Grant number: 21/07957-5
Support Opportunities:Scholarships in Brazil - Post-Doctoral
Effective date (Start): September 01, 2022
Effective date (End): August 31, 2025
Field of knowledge:Biological Sciences - Genetics - Human and Medical Genetics
Principal Investigator:Rui Manuel Vieira Reis
Grantee:Mirella Baroni Milan
Host Institution: Hospital do Câncer de Barretos. Fundação Pio XII (FP). Barretos , SP, Brazil


Glioblastoma (GBM) is the most common primary intracranial malignant tumor in adults. GBM is extremely invasive and aggressive, accounting for the majority of the 200,000 central nervous system (CNS) tumor-related deaths worldwide each year.
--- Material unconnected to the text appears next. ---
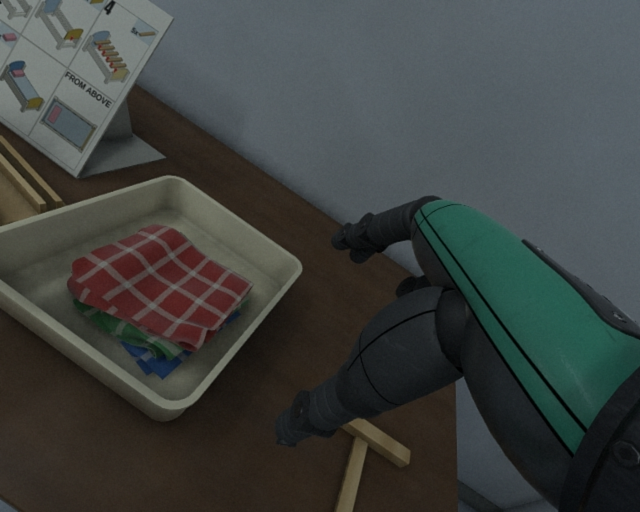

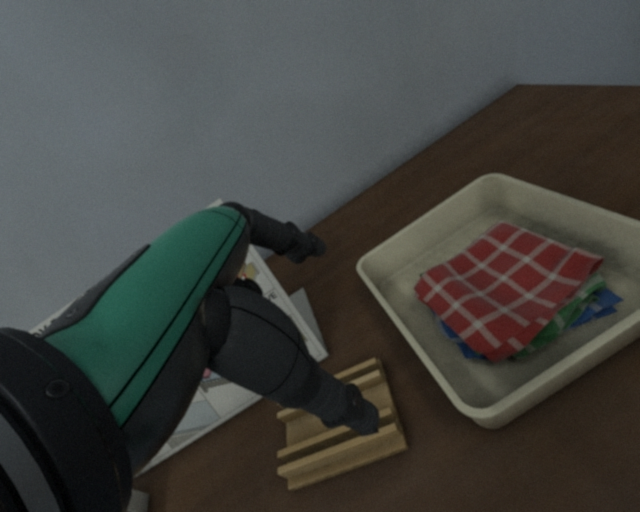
GBM in children is relatively rare, with distinct molecular characteristics and response to treatment, when compared to adults. The current standard therapy for GBM patients is maximal surgical resection followed by radiotherapy and chemotherapy with temozolomide (TMZ). However, even with this treatment, overall survival is about 10-16 months, with less than 10% of patients surviving for 5 years or more from the time of diagnosis. Pediatric GBM also has high morbidity and mortality, with a 5-year survival of less than 20%. The ineffectiveness of the GBM treatment is due to several factors, such as a highly invasive and diffuse growth pattern, extremely heterogeneous which prevents the effective action of targeted therapies, and the presence of tumor stem cells, chemo and radioresistant cells, which they end up causing a recurrence of the tumor in many cases. There is, therefore, a critical need for more effective treatment strategies to improve the prognosis of patients facing this devastating diagnosis. An interesting approach is the use of natural substances and their derivatives, as they are relatively less toxic and have fewer side effects. Recently, our group reported the cytotoxic potential of Euphol from Euphorbia tirucalli in a panel with 70 cell lines of different tumor types. The compound Euphol showed evident antitumor action on glioma cell lines, reducing considerably the number of colonies, and promoting autophagy of these cells through the inhibition of the PKC molecular pathway. Therefore, due to these important in vitro results of Euphol in GBM, this project aims to evaluate the effect of this compound in the treatment of adult and pediatric GBM through a pre-clinical in vivo assay, a model called patient-derived orthotopic xenograft (PDOX). The development of PDOX models is extremely relevant as it has been shown to retain the biological, histopathological, molecular, and genetic characteristics of its original tumors, making it an excellent model to test new therapeutic approaches. (AU)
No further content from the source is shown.